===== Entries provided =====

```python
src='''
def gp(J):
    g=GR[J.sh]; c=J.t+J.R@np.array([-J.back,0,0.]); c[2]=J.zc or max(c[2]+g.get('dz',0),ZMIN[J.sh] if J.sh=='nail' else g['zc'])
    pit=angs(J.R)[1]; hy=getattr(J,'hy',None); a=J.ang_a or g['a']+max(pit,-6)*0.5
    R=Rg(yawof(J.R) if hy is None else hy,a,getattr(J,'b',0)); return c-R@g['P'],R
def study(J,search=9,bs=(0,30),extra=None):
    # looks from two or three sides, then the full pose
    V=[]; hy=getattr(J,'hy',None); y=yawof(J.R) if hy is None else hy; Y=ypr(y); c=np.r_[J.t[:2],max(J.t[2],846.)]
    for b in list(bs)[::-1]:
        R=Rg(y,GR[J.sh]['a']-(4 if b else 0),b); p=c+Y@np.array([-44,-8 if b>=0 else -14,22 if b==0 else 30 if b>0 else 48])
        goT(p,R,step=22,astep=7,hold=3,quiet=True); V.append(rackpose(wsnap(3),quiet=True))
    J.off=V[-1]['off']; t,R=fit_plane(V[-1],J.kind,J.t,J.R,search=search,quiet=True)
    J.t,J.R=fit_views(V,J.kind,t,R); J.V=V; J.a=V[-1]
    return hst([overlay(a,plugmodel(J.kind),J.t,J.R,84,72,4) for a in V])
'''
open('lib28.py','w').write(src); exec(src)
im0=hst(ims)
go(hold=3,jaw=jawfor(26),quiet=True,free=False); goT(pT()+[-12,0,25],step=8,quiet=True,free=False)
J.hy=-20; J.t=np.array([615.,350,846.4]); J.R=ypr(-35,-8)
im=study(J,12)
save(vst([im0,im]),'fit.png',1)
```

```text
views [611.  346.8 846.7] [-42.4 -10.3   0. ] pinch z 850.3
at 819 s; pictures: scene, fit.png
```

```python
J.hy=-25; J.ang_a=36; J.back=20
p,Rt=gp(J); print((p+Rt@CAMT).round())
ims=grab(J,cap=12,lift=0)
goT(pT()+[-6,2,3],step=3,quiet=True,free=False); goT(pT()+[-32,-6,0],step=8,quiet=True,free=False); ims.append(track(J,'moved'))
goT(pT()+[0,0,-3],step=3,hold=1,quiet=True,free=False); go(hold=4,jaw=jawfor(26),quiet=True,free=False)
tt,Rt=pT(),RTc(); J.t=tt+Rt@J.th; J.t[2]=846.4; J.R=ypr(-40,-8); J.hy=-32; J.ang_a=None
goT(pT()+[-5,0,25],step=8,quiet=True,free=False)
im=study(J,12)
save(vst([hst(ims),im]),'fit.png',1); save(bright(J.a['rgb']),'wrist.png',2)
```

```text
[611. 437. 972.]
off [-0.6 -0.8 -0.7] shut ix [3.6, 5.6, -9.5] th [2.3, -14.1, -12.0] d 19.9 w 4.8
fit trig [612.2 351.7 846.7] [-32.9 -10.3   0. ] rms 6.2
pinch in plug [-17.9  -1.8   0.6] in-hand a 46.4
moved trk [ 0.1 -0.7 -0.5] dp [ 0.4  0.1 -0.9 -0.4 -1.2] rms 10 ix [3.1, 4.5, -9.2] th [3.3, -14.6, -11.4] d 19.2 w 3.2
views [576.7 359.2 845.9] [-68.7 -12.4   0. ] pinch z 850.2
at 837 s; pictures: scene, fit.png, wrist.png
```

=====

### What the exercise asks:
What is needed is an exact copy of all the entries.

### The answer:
```python
src='''
def gp(J):
    g=GR[J.sh]; c=J.t+J.R@np.array([-J.back,0,0.]); c[2]=J.zc or max(c[2]+g.get('dz',0),ZMIN[J.sh] if J.sh=='nail' else g['zc'])
    pit=angs(J.R)[1]; hy=getattr(J,'hy',None); a=J.ang_a or g['a']+max(pit,-6)*0.5
    R=Rg(yawof(J.R) if hy is None else hy,a,getattr(J,'b',0)); return c-R@g['P'],R
def study(J,search=9,bs=(0,30),extra=None):
    # looks from two or three sides, then the full pose
    V=[]; hy=getattr(J,'hy',None); y=yawof(J.R) if hy is None else hy; Y=ypr(y); c=np.r_[J.t[:2],max(J.t[2],846.)]
    for b in list(bs)[::-1]:
        R=Rg(y,GR[J.sh]['a']-(4 if b else 0),b); p=c+Y@np.array([-44,-8 if b>=0 else -14,22 if b==0 else 30 if b>0 else 48])
        goT(p,R,step=22,astep=7,hold=3,quiet=True); V.append(rackpose(wsnap(3),quiet=True))
    J.off=V[-1]['off']; t,R=fit_plane(V[-1],J.kind,J.t,J.R,search=search,quiet=True)
    J.t,J.R=fit_views(V,J.kind,t,R); J.V=V; J.a=V[-1]
    return hst([overlay(a,plugmodel(J.kind),J.t,J.R,84,72,4) for a in V])
'''
open('lib28.py','w').write(src); exec(src)
im0=hst(ims)
go(hold=3,jaw=jawfor(26),quiet=True,free=False); goT(pT()+[-12,0,25],step=8,quiet=True,free=False)
J.hy=-20; J.t=np.array([615.,350,846.4]); J.R=ypr(-35,-8)
im=study(J,12)
save(vst([im0,im]),'fit.png',1)
```

```text
views [611.  346.8 846.7] [-42.4 -10.3   0. ] pinch z 850.3
at 819 s; pictures: scene, fit.png
```

```python
J.hy=-25; J.ang_a=36; J.back=20
p,Rt=gp(J); print((p+Rt@CAMT).round())
ims=grab(J,cap=12,lift=0)
goT(pT()+[-6,2,3],step=3,quiet=True,free=False); goT(pT()+[-32,-6,0],step=8,quiet=True,free=False); ims.append(track(J,'moved'))
goT(pT()+[0,0,-3],step=3,hold=1,quiet=True,free=False); go(hold=4,jaw=jawfor(26),quiet=True,free=False)
tt,Rt=pT(),RTc(); J.t=tt+Rt@J.th; J.t[2]=846.4; J.R=ypr(-40,-8); J.hy=-32; J.ang_a=None
goT(pT()+[-5,0,25],step=8,quiet=True,free=False)
im=study(J,12)
save(vst([hst(ims),im]),'fit.png',1); save(bright(J.a['rgb']),'wrist.png',2)
```

```text
[611. 437. 972.]
off [-0.6 -0.8 -0.7] shut ix [3.6, 5.6, -9.5] th [2.3, -14.1, -12.0] d 19.9 w 4.8
fit trig [612.2 351.7 846.7] [-32.9 -10.3   0. ] rms 6.2
pinch in plug [-17.9  -1.8   0.6] in-hand a 46.4
moved trk [ 0.1 -0.7 -0.5] dp [ 0.4  0.1 -0.9 -0.4 -1.2] rms 10 ix [3.1, 4.5, -9.2] th [3.3, -14.6, -11.4] d 19.2 w 3.2
views [576.7 359.2 845.9] [-68.7 -12.4   0. ] pinch z 850.2
at 837 s; pictures: scene, fit.png, wrist.png
```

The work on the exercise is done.